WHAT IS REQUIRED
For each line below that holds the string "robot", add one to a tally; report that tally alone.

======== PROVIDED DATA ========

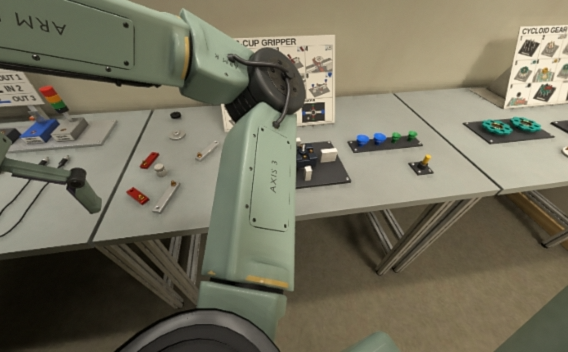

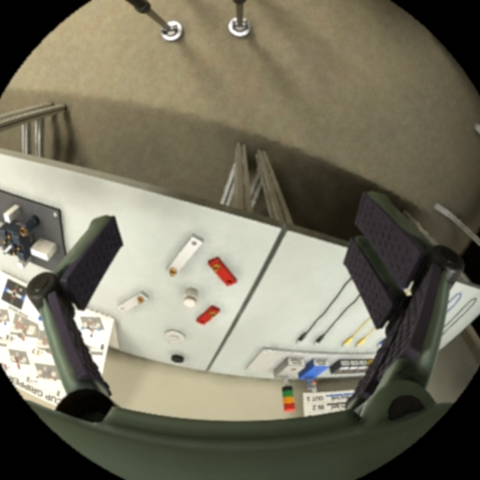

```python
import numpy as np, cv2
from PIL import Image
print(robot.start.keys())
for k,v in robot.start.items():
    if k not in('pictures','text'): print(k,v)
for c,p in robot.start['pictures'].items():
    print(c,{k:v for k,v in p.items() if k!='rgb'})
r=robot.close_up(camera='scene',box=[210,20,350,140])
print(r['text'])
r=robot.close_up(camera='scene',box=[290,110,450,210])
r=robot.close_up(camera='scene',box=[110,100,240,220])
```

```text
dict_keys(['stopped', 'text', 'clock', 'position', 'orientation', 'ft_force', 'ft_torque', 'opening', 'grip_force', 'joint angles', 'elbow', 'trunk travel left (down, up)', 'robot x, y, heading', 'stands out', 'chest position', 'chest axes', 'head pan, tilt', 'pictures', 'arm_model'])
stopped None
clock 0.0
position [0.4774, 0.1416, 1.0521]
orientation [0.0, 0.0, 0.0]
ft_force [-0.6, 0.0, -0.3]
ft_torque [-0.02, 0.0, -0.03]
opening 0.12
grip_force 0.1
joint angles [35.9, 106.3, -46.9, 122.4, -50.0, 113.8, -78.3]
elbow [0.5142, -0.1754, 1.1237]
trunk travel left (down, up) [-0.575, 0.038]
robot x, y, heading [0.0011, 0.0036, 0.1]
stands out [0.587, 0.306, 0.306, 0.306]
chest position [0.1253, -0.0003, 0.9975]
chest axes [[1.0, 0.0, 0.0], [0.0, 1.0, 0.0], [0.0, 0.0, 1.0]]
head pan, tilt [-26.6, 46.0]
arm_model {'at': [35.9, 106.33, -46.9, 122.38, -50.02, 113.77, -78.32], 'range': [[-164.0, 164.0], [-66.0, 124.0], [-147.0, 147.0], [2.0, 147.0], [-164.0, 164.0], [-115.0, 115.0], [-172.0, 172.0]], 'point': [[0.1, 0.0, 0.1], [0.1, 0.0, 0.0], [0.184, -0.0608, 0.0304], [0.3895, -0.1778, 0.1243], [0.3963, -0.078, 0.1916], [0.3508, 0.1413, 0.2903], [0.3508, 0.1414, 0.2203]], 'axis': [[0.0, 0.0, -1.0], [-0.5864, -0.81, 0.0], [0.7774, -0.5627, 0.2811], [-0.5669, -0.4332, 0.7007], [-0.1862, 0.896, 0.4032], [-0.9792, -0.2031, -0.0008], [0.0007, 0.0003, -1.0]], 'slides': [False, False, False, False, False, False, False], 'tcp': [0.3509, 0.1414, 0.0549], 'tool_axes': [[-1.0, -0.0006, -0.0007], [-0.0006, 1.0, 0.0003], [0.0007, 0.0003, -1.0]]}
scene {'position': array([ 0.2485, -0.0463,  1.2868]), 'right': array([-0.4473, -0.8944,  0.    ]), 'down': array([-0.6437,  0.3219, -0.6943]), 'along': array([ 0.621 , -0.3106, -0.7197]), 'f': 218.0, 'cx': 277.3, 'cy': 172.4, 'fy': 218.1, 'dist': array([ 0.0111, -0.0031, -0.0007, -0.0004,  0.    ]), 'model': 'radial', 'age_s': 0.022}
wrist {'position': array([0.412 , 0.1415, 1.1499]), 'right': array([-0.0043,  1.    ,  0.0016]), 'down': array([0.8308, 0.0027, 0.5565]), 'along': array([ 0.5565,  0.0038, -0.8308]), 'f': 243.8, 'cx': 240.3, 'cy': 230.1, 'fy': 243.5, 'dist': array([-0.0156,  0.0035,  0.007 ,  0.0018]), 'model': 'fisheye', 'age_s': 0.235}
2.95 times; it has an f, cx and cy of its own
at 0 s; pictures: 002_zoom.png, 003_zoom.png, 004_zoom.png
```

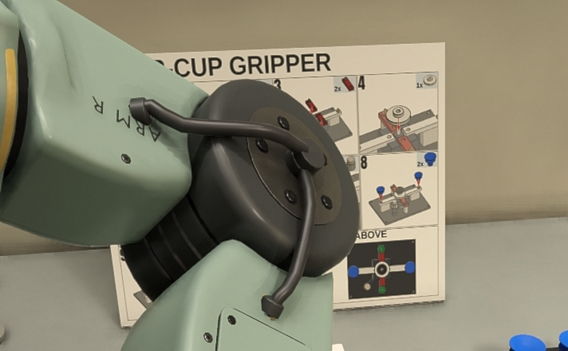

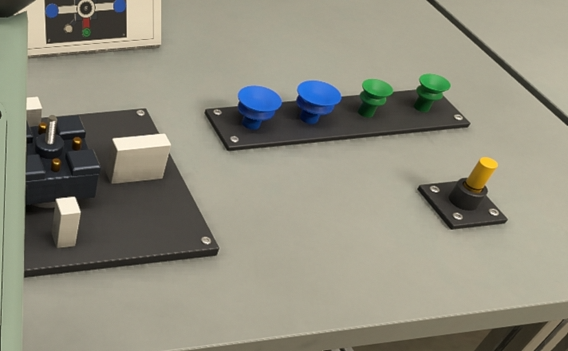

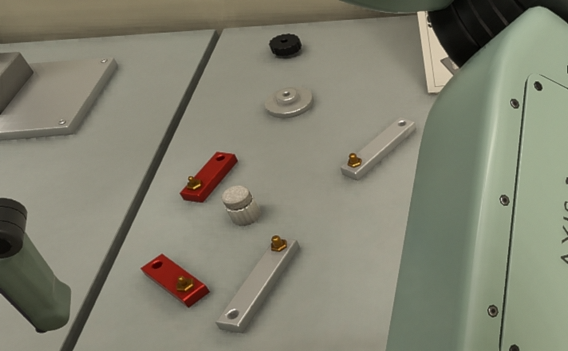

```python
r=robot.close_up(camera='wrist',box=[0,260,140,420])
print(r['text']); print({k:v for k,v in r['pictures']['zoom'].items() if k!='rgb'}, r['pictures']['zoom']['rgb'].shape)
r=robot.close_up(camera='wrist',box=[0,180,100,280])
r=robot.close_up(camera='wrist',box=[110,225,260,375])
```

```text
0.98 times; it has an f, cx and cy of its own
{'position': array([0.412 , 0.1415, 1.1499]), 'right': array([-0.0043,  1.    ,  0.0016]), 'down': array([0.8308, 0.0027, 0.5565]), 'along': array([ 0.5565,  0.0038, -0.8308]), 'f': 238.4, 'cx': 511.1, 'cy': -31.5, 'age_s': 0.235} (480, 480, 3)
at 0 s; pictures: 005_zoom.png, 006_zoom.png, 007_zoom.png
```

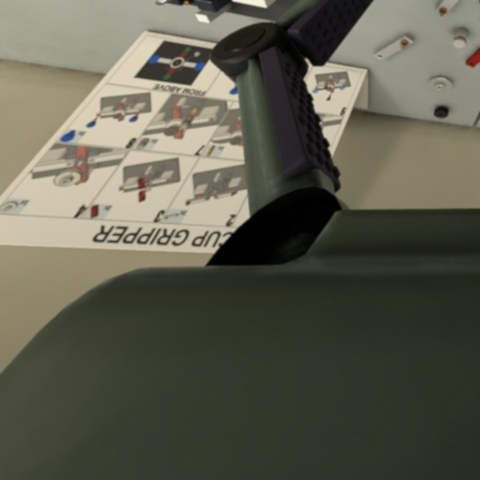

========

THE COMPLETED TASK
11